In a multivariate analysis, length of stay (LOS) was positively associated with dialysis (ꞵ=6.4, p<0.001) and bowel transplantation (ꞵ=3.6, p=0.015) but was negatively associated with chronic kidney disease (ꞵ=-2.9, p=0.013) and heart transplantation (ꞵ=-1.7, p=0.043). With respect to hospital charges, dialysis was associated with significantly higher total hospital charges (ꞵ= 87420, p < 0.001), while chronic kidney disease (ꞵ=-61148, p = 0.026), kidney transplant (ꞵ=-96273, p <0.001), and liver transplant (ꞵ=-68389, p <0.001) were associated with significantly lower charges among PTLD hospitalizations.

Unsupervised analysis generated 12 clusters and indicated distinct phenotypes and survival patterns based on comorbidity burden. Specifically, cluster 9 (enriched for diabetes; HR 9.41, 95% CI 1.26–70.3), cluster 11 (characterized by hypertension; HR 18.6, 95% CI 2.6–134, p = 0.004), and cluster 12 (enriched for cytopenias; HR 9.54, 95% CI 1.25–72.7, p = 0.03) all exhibited decreased survival.

Among PTLD associated admissions, both bowel (HR: 0.24, 0.089, 0.68, p = 0.007) and heart transplantation (HR: 0.57, 0.378, 0.86, p = 0.007) were associated with improved survival probabilities while TLS decreased survival (HR: 1.49, 1.00, 2.23, p = 0.049). When this model was age-adjusted, bowel transplantation (HR 0.45, 0.16, 1.2) and heart transplantation (HR 0.73, 0.48, 1.1) displayed protective survival hazards ratios but were no longer statistically significant.

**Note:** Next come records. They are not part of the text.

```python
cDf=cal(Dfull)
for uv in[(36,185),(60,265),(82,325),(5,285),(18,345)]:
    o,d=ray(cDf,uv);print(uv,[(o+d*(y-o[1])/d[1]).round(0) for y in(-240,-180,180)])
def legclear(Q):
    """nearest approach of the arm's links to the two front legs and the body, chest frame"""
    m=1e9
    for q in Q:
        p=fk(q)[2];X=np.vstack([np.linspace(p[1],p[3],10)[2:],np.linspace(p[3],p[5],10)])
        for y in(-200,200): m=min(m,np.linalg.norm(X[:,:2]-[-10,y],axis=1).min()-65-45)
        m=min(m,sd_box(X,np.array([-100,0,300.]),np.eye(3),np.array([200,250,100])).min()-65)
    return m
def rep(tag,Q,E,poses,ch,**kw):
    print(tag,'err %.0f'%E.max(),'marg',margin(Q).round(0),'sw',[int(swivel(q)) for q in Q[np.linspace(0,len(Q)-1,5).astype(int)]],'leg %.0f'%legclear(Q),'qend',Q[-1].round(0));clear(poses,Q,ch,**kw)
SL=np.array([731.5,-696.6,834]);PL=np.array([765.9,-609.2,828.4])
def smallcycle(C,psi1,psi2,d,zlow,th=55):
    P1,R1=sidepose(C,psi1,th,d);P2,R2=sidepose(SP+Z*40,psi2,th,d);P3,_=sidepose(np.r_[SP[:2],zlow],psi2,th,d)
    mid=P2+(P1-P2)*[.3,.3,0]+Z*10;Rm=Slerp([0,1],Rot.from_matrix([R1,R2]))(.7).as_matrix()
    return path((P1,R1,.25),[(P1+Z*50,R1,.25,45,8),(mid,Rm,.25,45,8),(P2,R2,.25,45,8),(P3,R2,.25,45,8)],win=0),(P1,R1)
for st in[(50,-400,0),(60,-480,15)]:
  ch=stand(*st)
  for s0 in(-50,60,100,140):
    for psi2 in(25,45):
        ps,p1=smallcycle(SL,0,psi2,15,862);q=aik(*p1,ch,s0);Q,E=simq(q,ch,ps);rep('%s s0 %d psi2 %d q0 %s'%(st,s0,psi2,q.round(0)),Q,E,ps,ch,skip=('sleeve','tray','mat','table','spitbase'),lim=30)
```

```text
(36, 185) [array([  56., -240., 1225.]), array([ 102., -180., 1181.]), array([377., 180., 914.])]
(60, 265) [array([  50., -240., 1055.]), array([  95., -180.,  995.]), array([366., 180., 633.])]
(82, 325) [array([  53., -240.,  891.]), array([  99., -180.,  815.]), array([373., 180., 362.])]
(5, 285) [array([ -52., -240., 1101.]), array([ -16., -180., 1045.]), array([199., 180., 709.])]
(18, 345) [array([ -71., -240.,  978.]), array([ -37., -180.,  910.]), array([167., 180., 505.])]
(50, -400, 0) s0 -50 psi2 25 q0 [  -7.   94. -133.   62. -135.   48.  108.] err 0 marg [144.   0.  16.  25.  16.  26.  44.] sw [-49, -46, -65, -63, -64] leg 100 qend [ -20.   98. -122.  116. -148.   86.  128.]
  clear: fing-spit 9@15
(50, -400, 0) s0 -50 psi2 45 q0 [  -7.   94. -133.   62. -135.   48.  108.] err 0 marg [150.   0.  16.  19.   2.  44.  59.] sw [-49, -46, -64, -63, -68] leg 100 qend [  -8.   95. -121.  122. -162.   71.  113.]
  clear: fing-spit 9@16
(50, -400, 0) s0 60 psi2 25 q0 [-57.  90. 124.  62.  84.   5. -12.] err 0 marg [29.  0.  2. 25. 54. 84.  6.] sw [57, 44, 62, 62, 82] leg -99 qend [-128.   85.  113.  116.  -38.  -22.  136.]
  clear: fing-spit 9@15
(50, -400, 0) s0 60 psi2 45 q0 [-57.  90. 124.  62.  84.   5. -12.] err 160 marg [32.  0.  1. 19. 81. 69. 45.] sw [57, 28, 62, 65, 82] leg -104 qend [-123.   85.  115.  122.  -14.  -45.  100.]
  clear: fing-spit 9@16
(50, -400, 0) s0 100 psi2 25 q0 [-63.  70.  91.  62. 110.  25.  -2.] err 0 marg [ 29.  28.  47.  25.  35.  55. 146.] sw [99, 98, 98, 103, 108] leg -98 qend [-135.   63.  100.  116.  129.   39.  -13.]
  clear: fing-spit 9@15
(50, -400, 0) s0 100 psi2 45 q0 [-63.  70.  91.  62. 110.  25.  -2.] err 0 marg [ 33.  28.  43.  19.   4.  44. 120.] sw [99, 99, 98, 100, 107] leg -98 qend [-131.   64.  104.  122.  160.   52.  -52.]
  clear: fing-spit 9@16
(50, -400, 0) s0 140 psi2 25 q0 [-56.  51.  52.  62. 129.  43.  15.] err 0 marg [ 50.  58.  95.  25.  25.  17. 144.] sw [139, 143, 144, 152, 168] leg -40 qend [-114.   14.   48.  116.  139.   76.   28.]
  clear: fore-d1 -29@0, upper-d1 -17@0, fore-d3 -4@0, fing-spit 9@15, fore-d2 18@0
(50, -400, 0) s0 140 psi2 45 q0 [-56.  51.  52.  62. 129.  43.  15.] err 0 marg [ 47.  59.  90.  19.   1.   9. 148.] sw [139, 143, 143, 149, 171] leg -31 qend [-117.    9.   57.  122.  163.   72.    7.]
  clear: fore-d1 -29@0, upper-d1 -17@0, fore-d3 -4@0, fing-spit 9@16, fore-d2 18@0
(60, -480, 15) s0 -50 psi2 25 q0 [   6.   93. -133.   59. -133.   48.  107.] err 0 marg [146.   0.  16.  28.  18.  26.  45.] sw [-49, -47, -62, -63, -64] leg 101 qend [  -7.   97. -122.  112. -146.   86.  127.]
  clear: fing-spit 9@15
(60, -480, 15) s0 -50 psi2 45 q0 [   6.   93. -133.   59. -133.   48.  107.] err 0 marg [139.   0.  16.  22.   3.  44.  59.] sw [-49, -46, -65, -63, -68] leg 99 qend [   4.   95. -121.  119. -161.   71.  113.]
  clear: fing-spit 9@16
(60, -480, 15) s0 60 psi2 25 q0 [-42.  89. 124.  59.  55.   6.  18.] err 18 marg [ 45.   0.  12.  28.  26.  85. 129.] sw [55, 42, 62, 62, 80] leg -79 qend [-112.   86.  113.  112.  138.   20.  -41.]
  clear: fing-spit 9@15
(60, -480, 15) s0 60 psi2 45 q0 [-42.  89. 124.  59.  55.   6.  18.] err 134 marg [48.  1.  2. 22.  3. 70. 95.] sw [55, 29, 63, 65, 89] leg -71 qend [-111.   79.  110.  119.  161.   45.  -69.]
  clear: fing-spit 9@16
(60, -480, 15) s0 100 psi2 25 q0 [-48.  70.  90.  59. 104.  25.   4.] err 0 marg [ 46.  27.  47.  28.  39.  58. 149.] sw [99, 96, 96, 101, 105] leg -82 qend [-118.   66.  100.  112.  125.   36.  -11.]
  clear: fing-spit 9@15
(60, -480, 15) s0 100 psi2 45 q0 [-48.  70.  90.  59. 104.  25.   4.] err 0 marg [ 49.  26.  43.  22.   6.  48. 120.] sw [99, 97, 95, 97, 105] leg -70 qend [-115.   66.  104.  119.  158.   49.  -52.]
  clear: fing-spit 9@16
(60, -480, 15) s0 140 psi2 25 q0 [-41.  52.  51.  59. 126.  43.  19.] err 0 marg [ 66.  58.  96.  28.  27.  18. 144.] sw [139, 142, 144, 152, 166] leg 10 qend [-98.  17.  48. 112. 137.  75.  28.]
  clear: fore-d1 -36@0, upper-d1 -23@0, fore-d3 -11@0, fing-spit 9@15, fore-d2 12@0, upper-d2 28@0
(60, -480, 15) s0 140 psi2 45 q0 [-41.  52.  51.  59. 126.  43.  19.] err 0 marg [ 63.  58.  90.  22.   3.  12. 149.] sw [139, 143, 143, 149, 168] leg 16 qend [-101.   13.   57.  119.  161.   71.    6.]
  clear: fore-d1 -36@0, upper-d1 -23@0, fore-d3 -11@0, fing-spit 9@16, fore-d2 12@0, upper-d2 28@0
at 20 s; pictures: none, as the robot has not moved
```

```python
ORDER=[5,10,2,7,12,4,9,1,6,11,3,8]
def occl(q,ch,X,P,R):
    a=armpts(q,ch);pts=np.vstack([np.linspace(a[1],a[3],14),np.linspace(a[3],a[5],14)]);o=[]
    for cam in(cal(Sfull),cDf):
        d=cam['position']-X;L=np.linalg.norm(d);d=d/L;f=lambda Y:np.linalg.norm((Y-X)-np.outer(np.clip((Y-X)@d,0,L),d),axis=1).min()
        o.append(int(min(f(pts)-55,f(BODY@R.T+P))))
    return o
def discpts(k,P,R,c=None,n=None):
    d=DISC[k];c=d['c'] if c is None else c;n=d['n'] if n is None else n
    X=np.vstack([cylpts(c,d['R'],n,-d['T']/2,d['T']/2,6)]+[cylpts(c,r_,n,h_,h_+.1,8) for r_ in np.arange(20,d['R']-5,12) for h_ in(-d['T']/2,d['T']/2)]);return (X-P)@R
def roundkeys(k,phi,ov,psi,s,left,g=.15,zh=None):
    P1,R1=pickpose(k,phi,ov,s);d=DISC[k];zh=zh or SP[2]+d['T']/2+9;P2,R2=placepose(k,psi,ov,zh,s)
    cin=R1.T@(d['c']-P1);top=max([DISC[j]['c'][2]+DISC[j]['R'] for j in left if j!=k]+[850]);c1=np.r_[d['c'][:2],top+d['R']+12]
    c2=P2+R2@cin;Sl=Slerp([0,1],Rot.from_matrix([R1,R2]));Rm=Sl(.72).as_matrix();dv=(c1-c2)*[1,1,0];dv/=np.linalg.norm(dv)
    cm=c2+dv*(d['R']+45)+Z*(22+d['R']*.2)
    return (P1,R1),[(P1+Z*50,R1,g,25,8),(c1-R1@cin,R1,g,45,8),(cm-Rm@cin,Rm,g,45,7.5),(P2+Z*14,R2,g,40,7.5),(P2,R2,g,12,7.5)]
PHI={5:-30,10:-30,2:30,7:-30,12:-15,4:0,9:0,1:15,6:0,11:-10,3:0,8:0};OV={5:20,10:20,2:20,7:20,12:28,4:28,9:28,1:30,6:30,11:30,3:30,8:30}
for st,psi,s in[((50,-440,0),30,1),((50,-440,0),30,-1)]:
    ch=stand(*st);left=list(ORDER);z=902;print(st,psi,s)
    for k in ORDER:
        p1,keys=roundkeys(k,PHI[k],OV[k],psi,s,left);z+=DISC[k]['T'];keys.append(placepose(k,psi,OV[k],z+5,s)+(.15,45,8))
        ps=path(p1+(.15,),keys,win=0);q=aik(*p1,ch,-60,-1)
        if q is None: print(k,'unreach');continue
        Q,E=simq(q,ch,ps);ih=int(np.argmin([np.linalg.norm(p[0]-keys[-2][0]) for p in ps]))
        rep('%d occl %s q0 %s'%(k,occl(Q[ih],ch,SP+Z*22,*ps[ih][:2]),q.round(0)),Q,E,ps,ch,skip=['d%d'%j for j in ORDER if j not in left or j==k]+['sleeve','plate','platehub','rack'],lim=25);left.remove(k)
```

Discussion: This analysis captures a multi-year national sample of PTLD inpatient hospitalizations and highlights specific risk factors for tumor lysis syndrome, length of stay, and mortality. Heart transplant patients with PTLD demonstrate an association with TLS but interestingly improved survival probabilities. Our findings indicate differences in risk due to transplant type and co-morbidities among patients with PTLD. These results can inform risk stratification strategies and clinical guidelines for TLS monitoring among high-risk PTLD populations. Limitations of this analysis include incomplete EBV serostatus and lack of temporal data. Future research can offer more precise risk stratification and quantify TLS risk among PTLD patients.